Gun control numbers tell it all. When the world looks at the United States, it sees a land of exceptions: a time-tested if fragile and noisy democracy, a crusader in foreign policy, and an exporter of beloved music and film. But there is one quirk that consistently puzzles America’s fans and critics alike. Why, they ask, does it experience so many mass shootings?

     Perhaps, some speculate, it’s because American society is unusually violent, or its racial divisions have frayed the bonds of society. Or, perhaps, its citizens lack proper mental care under a health care system that draws frequent derision abroad.

     These explanations share one thing in common: Though seemingly sensible, all have been debunked by comparative research with shootings elsewhere in the world. An ever-growing body of research consistently reaches the same conclusion.

    The only variable that can explain the high rate of mass shootings in America is its astronomical number of guns.

     Americans make up about 4.4 percent of the global population but own 42 percent of the world’s guns. From 1966 to 2012, 31% of the gunmen in mass shootings worldwide were American, according to a 2015 study by Adam Lankford, a professor at the University of Alabama. Adjusted for population, only Yemen has a higher rate of mass shootings among countries with more than 10 million people. It is interesting to note that Yemen has the world’s second-highest rate of gun ownership, after the United States. Worldwide, Mr. Lankford found, a country’s rate of gun ownership correlated with the odds it would experience a mass shooting.

     This relationship held even when he excluded the United States, indicating that it could not be explained by some other factor particular to his home country. And it held when he controlled for homicide rates, suggesting that mass shootings were better explained by a society’s access to guns than by its baseline level of violence.

     If mental health made the difference, then data would show that Americans have more mental health problems than do people in other countries with fewer mass shootings. But the mental health care spending rate in the United States, the number of mental health professionals per capita and the rate of severe mental disorders are all in line with those of other wealthy countries. In addition, a 2015 study estimated that only 4 percent of American gun deaths could be attributed to mental health issues.

     Americans sometimes see their gun violence as an expression of deeper problems with crime. But the United States is not actually more prone to crime than other developed countries, according to a landmark 1999 study by Franklin E. Zimring and Gordon Hawkins of the University of California, Berkeley. Rather, they found, in data that has since been repeatedly confirmed, that American crime is simply more lethal. A New Yorker is just as likely to be robbed as a Londoner, for instance, but the New Yorker is 54 times more likely to be killed in the process. They concluded that the discrepancy, like so many other anomalies of American violence, came down to guns.

     In 2013, American gun-related deaths included 21,175 suicides, 11,208 homicides and 505 deaths caused by an accidental discharge. That same year in Japan, a country with one-third America’s population, guns were involved in only 13 deaths. This means an American is about 300 times more likely to die by gun homicide or accident than a Japanese person. America’s gun ownership rate is 150 times as high as Japan’s.          
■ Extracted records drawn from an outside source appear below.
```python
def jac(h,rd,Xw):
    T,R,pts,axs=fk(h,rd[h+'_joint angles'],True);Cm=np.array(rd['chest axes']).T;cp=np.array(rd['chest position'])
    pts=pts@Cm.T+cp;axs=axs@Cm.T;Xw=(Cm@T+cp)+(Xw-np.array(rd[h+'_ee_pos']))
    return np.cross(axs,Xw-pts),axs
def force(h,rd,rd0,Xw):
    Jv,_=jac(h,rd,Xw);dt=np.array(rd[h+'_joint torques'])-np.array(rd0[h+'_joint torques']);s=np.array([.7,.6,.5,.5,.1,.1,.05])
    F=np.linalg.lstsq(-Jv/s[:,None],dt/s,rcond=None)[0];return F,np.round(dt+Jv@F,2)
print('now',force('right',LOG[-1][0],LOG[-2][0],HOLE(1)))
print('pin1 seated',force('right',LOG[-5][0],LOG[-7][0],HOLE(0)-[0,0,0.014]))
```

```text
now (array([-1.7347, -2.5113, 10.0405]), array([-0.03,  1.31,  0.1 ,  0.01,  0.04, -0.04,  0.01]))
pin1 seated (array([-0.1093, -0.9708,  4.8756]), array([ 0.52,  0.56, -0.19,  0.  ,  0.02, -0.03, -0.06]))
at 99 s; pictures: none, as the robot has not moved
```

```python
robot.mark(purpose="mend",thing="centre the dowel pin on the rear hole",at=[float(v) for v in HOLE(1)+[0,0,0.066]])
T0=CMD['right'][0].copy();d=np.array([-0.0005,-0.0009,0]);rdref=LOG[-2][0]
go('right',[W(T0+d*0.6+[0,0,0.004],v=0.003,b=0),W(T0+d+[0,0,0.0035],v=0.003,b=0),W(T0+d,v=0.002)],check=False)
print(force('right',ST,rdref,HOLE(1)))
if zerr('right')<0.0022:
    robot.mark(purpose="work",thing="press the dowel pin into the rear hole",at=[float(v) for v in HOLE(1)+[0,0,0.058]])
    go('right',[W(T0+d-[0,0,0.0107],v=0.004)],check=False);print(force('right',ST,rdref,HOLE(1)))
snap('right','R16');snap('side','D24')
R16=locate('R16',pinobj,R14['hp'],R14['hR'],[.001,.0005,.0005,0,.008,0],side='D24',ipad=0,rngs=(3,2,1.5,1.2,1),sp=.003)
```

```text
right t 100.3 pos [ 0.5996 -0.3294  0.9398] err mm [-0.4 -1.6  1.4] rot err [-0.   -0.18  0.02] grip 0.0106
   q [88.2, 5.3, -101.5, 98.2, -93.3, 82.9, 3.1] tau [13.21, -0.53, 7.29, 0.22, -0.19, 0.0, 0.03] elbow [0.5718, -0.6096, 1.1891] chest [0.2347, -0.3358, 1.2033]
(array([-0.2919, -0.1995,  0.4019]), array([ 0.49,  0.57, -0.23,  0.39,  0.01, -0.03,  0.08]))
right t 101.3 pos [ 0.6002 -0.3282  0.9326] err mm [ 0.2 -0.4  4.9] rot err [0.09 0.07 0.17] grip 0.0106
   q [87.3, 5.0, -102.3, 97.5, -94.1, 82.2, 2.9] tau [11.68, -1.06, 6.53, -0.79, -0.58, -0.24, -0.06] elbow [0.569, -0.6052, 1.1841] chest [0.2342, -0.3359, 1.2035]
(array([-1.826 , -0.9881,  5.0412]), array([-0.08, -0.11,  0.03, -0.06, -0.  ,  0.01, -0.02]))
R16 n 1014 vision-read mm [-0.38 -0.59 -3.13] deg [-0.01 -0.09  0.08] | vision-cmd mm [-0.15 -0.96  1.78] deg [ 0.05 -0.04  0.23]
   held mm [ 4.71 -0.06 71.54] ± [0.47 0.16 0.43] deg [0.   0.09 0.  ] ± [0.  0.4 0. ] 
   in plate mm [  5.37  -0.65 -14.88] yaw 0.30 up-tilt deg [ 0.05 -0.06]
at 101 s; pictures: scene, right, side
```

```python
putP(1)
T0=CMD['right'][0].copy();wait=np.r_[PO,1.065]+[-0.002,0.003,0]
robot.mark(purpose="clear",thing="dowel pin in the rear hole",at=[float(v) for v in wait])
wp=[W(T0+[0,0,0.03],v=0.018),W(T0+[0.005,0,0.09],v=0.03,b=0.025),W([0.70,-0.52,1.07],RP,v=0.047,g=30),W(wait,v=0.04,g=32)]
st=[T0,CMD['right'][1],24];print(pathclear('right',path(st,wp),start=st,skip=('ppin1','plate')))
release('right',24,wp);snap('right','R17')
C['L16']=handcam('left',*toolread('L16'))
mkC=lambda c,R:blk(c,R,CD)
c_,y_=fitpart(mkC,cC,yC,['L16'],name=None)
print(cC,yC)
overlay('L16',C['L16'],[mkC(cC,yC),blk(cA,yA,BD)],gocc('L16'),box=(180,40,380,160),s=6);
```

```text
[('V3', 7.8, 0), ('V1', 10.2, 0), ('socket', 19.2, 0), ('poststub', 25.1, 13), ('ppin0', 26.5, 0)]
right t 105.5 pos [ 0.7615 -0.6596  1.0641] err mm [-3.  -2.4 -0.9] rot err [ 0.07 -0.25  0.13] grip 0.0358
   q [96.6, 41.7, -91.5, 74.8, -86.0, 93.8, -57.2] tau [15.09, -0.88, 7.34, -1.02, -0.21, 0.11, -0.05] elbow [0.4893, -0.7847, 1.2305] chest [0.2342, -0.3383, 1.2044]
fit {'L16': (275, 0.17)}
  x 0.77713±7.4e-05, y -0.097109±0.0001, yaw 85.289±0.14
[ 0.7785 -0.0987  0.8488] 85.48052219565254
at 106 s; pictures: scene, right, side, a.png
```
     The United States is one of only three countries in the world, along with Mexico and Guatemala, that begin with the assumption that people have an inherent right to own guns. In the rest of the world you have to earn the right to own a gun.

     The main reason American regulation of gun ownership is so weak may be the fact that the trade-offs are simply given a different weight in the United States than they are anywhere else.            

     After Britain had a mass shooting in 1987, the country instituted strict gun control laws. So did Australia after a 1996 shooting. But the United States has repeatedly faced the same problem, and determined that relatively unregulated gun ownership is worth the cost to society. That choice, more than any statistic or regulation, is what most sets the United States apart.

     “In retrospect Sandy Hook marked the end of the US gun control debate,” Dan Hodges, a British journalist, wrote in a post on Twitter two years ago, referring to the 2012 attack that killed 20 young students at an elementary school in Connecticut. “Once America decided killing children was bearable, it was over.”

     I have to ask if this is the legacy we wish to leave out children?